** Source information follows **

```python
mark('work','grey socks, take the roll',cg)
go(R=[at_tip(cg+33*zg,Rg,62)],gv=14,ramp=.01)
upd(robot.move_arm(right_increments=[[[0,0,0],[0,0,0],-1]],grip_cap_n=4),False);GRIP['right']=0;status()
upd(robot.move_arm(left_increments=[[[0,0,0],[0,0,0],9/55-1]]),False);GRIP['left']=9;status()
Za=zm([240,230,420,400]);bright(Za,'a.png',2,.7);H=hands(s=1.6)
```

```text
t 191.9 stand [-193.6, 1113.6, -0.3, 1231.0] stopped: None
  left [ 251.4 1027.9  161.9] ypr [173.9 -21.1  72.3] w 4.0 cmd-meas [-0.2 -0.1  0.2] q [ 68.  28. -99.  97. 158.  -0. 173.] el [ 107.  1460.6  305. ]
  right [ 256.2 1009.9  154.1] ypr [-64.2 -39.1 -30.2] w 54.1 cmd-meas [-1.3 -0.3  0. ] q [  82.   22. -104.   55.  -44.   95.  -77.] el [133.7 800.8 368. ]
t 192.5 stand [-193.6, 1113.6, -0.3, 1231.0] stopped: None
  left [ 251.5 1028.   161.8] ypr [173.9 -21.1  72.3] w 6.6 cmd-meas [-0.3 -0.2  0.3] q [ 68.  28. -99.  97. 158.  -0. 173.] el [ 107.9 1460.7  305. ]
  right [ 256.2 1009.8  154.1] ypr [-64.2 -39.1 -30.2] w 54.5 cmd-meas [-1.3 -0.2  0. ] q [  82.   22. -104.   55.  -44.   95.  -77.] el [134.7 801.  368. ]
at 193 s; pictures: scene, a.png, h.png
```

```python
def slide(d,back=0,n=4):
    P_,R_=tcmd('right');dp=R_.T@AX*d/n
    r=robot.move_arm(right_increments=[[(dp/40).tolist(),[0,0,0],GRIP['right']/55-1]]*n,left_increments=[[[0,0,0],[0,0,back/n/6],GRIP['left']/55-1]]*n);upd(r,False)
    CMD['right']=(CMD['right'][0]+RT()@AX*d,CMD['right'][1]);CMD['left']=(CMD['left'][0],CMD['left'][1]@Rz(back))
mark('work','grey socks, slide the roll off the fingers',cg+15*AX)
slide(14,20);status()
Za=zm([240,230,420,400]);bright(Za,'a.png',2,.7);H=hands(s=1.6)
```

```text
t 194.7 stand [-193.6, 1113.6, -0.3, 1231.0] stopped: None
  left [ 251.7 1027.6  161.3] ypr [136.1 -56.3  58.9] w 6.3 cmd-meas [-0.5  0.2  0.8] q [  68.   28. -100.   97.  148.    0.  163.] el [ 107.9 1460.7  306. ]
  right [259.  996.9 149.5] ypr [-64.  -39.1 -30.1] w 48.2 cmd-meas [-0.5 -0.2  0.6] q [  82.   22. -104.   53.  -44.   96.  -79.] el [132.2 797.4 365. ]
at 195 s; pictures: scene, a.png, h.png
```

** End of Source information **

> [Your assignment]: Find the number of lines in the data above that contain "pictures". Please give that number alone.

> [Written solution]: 2